[Edu-sig] More post Summit brainstorming

kirby urner kirby.urner at gmail.com
Mon Apr 17 18:37:05 CEST 2006


> Is the idea to teach programming?  That seems wrong for any inclusive
> curriculum.  Programming-the-skill will never be relevant to most of
> these children.  As a way of teaching a larger set of ideas about
> abstraction, I think programming is a great medium.  But it's only a
> useful skill for a small set of students.

The idea is to teach a new kind of fluency that accommodates the
technologies likely to make the most difference in a developing world
context.  Cheap hardware and free software make for a new kind of
analytic thinking skills delivery system, a new kind of playground if
you will.  Not just your daddy's swings and slides any more.
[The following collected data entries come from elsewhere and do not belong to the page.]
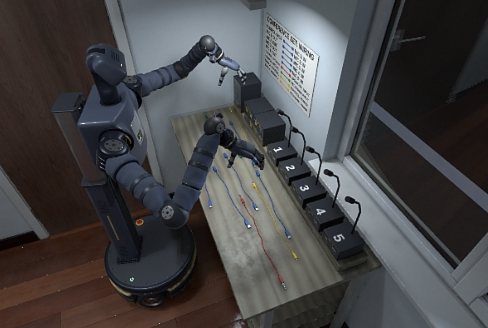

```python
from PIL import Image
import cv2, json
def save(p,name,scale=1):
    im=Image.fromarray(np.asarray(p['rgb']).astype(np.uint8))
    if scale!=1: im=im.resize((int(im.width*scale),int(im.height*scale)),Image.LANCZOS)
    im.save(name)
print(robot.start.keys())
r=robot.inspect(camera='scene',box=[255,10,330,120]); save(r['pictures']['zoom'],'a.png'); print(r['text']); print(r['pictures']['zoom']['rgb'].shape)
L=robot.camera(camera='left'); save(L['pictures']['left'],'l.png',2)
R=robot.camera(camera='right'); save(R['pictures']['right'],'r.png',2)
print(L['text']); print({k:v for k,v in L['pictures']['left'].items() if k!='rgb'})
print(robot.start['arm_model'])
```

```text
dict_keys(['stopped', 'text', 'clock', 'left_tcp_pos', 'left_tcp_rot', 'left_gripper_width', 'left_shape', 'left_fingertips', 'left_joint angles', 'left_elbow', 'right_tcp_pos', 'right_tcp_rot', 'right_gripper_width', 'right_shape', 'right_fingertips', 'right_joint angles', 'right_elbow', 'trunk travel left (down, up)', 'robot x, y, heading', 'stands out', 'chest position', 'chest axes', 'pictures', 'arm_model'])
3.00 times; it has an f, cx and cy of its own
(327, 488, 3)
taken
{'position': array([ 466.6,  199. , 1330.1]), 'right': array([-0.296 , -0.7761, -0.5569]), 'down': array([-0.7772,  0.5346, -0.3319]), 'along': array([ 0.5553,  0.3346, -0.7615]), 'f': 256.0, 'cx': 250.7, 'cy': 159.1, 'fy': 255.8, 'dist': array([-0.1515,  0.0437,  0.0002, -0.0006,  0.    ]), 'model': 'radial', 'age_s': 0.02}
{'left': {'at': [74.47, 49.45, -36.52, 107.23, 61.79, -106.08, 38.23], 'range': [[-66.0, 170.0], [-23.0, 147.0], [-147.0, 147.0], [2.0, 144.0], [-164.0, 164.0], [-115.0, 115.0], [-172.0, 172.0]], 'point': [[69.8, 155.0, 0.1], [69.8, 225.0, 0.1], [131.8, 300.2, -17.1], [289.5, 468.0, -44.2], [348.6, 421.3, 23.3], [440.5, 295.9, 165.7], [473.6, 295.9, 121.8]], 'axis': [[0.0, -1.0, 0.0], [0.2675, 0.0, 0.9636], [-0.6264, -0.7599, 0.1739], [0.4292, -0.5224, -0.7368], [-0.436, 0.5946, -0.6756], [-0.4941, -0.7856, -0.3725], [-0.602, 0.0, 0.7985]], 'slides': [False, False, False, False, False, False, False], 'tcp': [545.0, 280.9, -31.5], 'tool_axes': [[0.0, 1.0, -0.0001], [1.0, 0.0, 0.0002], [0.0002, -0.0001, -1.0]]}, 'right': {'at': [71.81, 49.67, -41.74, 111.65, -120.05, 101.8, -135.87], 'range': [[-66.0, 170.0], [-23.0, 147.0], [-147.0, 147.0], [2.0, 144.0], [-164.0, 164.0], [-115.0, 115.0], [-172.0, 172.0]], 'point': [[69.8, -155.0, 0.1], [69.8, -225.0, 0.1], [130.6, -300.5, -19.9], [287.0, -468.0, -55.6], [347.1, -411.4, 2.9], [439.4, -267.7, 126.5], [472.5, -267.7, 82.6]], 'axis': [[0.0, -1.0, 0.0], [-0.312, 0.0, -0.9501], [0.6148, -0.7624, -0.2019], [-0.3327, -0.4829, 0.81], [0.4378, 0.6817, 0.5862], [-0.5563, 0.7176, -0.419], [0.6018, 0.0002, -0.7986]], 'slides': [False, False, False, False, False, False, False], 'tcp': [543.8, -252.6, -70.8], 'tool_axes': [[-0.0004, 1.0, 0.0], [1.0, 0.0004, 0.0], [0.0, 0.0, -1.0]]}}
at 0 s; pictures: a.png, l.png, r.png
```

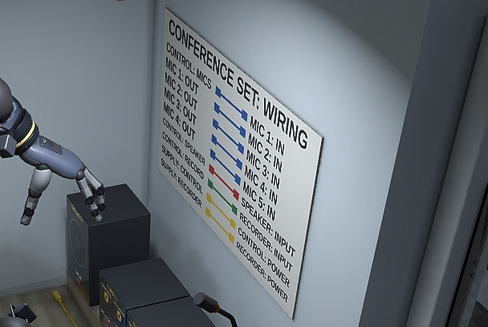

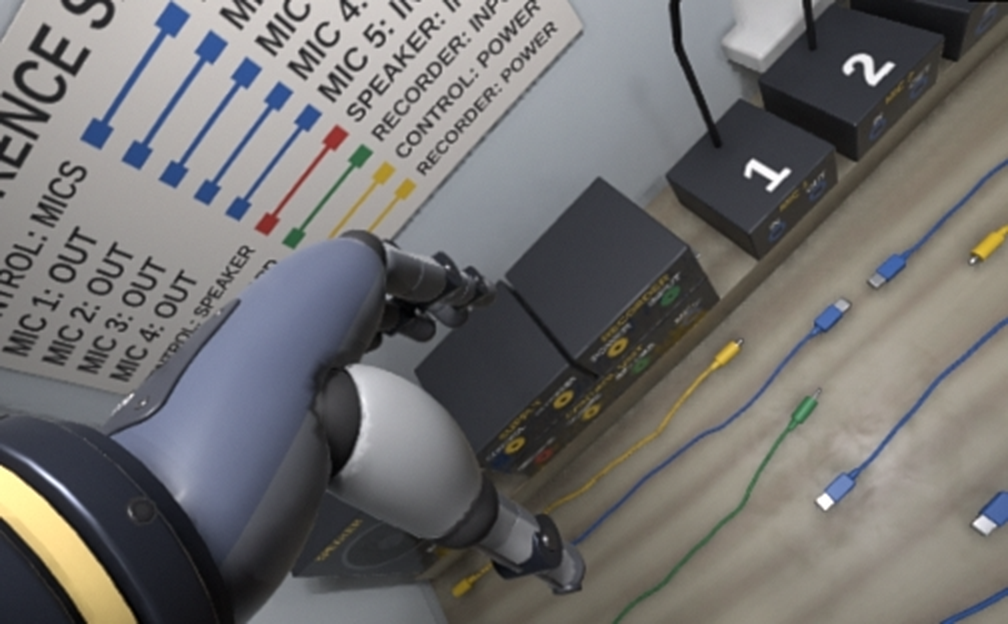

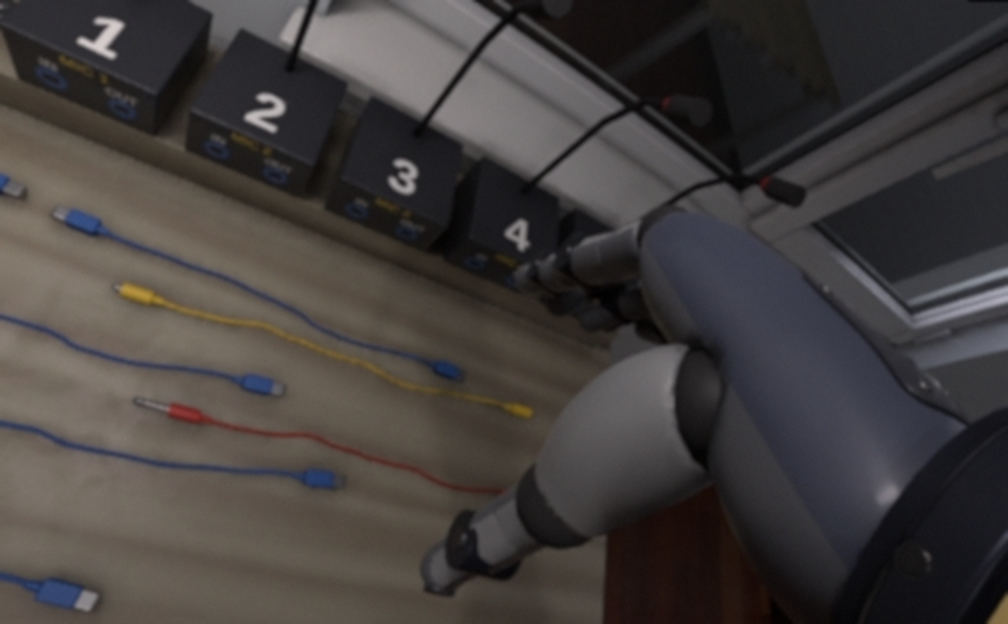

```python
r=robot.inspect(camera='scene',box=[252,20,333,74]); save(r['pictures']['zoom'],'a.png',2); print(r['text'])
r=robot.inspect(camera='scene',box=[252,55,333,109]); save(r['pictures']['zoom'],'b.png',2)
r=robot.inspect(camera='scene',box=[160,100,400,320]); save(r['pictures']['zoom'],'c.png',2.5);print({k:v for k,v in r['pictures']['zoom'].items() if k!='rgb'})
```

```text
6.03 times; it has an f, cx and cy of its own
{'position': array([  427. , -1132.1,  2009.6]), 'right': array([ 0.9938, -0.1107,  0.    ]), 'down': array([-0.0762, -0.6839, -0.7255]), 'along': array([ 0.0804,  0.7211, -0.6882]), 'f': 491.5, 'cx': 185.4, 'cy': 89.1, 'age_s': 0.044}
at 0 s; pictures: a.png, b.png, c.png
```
So we approach a coding language much as we approach a math notation
today, complete with greek letters and canned functions.  It's a new
way of covering a lot of familiar ground, while meanwhile roping in a
lot more contemporary information, relating to real world challenges
on the ground.

> One thing that I think Logo gets really right is the insistence
> (cultural as much as anything) that it isn't a language for teaching
> programming, it's for teaching *with* programming.
>

Yes, this is "programming to learn" more than "learning to program".
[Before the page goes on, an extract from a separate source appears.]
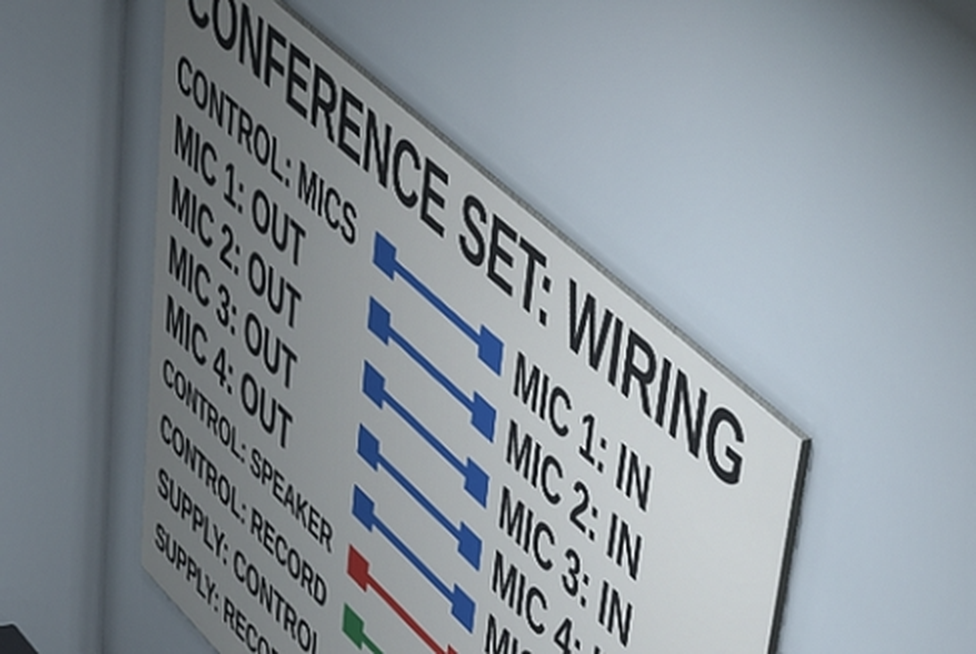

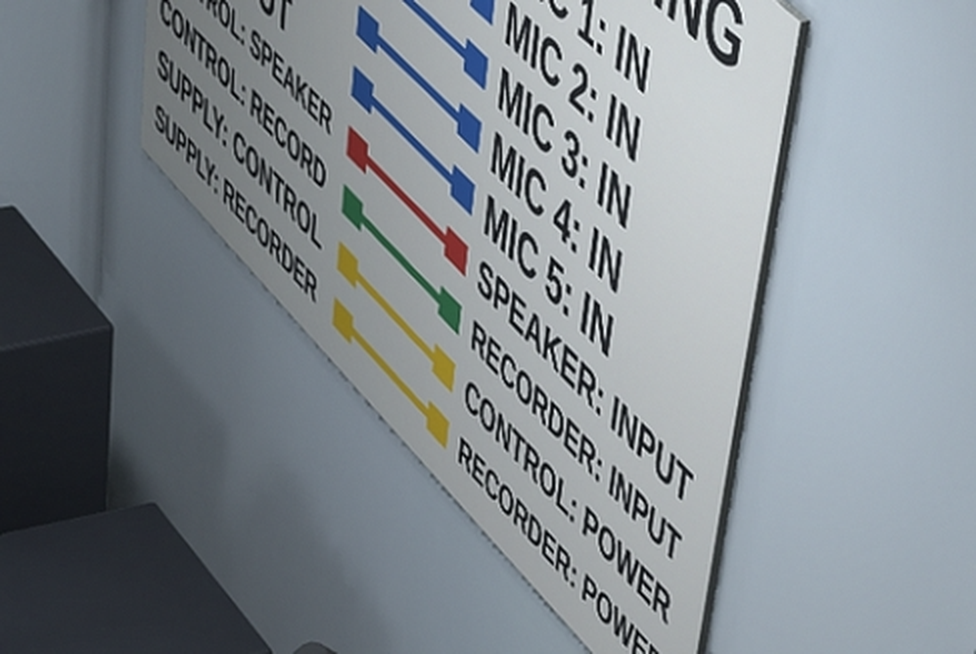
We'll develop our analytical skills by practicing OO-style thinking,
meaning a diagrammatic breakup of a problem domain into main players
and their relationships, a kind of analysis needed in advance of any
coding.

How far into working code we go will depend on the context, but some
practice in going all the way will be necessary, because students want
that kind of feedback as a measure of mastery.

If your code doesn't actually work, what fun is that?